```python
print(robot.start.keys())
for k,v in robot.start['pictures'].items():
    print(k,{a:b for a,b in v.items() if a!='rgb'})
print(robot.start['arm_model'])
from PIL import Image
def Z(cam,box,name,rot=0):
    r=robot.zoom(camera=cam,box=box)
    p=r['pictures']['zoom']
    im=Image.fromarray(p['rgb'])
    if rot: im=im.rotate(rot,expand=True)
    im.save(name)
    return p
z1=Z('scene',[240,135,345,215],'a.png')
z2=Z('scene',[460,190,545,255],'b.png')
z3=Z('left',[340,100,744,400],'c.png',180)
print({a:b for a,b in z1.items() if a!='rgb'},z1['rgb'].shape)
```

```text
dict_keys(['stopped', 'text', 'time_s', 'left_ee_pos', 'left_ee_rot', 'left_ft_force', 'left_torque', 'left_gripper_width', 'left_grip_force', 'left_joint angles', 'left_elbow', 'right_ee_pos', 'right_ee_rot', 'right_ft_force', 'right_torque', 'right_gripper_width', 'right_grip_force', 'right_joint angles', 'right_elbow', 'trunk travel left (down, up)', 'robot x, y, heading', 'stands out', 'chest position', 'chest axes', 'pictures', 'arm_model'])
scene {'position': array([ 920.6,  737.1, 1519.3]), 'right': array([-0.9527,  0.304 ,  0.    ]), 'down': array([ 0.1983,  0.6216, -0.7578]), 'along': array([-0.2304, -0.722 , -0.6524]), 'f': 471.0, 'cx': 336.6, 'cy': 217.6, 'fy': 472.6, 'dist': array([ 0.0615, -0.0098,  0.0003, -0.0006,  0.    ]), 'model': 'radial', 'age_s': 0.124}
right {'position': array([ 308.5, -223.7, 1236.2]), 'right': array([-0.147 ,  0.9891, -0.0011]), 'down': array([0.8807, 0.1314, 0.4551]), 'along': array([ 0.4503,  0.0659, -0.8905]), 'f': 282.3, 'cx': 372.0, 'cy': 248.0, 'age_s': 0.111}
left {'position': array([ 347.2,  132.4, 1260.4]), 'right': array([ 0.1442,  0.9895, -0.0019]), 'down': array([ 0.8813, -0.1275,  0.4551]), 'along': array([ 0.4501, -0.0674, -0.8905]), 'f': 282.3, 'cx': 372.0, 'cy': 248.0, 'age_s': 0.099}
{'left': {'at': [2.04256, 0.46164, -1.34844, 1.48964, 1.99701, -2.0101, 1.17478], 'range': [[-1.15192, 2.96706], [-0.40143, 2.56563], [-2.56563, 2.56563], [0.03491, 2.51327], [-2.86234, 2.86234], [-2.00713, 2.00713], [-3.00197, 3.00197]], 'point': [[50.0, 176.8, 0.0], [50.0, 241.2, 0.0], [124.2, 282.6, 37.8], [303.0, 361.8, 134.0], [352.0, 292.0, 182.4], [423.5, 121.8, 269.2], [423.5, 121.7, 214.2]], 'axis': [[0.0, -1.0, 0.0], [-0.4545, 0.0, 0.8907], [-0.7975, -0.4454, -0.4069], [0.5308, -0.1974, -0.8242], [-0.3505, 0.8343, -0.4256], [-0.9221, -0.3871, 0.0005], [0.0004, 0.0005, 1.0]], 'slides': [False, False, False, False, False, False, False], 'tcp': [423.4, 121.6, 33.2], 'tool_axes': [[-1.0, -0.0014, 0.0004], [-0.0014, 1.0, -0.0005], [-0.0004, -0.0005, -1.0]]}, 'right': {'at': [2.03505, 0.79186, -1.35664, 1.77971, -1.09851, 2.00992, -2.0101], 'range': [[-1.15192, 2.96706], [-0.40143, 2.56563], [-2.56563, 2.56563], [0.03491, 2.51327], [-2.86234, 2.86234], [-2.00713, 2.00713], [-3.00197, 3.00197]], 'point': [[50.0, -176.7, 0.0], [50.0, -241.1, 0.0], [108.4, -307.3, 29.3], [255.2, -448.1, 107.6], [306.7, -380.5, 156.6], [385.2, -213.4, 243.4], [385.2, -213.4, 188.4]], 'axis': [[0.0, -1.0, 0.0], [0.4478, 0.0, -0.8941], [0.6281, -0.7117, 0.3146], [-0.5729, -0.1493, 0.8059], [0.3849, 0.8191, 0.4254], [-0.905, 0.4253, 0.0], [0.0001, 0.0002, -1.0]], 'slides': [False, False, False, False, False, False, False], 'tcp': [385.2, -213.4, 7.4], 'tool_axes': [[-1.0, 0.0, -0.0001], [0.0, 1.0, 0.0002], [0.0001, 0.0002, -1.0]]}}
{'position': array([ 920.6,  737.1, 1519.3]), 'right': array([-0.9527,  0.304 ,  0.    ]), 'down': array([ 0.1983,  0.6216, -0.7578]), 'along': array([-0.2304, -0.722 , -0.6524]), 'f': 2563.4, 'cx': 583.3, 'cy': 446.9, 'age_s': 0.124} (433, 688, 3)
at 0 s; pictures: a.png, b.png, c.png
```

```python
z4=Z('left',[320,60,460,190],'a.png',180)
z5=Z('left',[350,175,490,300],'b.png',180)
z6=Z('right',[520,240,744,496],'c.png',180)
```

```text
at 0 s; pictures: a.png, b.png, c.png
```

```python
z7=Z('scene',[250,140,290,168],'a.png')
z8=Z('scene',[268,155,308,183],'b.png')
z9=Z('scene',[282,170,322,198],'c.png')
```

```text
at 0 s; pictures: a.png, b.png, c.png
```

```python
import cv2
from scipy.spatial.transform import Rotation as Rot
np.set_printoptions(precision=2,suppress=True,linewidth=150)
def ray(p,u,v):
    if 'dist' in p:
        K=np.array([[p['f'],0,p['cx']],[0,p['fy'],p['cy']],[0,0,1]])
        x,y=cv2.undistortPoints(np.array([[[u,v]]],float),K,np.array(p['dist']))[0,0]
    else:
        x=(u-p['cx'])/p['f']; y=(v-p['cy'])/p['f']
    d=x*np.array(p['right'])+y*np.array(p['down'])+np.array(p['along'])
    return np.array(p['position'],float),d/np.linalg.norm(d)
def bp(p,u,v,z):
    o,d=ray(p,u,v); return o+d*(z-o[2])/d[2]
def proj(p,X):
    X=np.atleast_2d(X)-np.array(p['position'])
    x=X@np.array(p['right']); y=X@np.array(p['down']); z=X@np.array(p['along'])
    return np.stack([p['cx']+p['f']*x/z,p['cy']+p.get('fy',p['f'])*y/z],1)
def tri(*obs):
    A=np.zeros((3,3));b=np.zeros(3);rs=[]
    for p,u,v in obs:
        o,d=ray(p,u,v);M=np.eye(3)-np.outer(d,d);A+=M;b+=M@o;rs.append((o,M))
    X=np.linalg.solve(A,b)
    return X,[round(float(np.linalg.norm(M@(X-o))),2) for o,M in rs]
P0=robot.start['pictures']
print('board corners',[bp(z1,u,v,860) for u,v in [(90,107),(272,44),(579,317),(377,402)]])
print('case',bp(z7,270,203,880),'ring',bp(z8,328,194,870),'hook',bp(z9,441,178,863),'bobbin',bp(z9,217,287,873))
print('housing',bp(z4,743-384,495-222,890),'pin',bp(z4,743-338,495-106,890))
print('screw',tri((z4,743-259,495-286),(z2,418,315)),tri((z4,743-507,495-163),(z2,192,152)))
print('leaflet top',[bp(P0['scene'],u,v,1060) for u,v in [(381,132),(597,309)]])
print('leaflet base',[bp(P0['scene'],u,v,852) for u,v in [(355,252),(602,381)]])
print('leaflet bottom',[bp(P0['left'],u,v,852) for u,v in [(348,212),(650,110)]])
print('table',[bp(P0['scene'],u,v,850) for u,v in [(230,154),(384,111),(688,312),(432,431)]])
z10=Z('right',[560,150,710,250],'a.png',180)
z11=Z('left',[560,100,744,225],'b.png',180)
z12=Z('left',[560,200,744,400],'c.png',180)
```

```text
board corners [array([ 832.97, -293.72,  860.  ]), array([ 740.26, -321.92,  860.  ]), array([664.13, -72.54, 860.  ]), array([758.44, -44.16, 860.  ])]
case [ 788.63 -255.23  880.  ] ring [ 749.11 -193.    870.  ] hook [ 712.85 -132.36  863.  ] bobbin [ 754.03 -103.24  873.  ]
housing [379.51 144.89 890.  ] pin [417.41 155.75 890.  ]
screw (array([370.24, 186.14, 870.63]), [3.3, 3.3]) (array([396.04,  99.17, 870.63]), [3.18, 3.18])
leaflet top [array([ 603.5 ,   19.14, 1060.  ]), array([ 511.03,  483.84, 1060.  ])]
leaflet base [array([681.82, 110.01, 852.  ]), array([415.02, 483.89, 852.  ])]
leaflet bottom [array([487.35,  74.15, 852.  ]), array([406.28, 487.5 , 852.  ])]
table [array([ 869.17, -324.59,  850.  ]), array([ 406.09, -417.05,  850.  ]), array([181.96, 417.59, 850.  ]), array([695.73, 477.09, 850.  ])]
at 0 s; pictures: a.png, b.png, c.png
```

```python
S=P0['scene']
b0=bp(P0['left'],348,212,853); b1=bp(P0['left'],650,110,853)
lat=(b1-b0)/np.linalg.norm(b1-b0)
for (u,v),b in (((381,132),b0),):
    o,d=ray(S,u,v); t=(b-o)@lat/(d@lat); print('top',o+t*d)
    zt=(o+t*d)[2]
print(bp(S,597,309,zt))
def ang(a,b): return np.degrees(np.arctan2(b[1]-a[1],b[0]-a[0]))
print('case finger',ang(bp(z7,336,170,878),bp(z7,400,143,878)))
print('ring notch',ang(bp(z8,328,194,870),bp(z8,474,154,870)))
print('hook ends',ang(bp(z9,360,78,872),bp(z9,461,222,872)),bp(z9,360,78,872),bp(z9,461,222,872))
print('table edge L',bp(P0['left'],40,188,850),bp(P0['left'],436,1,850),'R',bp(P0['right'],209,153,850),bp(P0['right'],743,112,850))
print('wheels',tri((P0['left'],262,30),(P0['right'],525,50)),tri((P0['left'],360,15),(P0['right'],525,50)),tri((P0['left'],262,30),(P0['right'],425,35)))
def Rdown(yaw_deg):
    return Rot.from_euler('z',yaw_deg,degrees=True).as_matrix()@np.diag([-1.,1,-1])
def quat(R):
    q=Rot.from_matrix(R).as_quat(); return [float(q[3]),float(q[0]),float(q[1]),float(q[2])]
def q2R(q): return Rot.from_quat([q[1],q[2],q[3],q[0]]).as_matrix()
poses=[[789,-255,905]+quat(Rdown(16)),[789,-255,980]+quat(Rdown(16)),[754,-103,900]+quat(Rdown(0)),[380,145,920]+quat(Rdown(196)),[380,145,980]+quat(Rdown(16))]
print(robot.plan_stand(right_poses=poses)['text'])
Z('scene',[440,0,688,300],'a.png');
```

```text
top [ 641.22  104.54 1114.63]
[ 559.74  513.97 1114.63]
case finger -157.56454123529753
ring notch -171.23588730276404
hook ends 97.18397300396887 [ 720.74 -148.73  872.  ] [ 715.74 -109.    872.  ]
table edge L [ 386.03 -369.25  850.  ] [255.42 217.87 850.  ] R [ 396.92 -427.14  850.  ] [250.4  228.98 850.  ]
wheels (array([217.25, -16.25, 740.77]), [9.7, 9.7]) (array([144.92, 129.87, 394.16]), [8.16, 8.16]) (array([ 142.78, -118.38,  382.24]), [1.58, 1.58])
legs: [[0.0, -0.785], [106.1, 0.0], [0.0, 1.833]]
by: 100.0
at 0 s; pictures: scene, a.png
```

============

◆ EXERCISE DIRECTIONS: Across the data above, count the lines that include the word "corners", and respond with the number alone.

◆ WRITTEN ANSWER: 2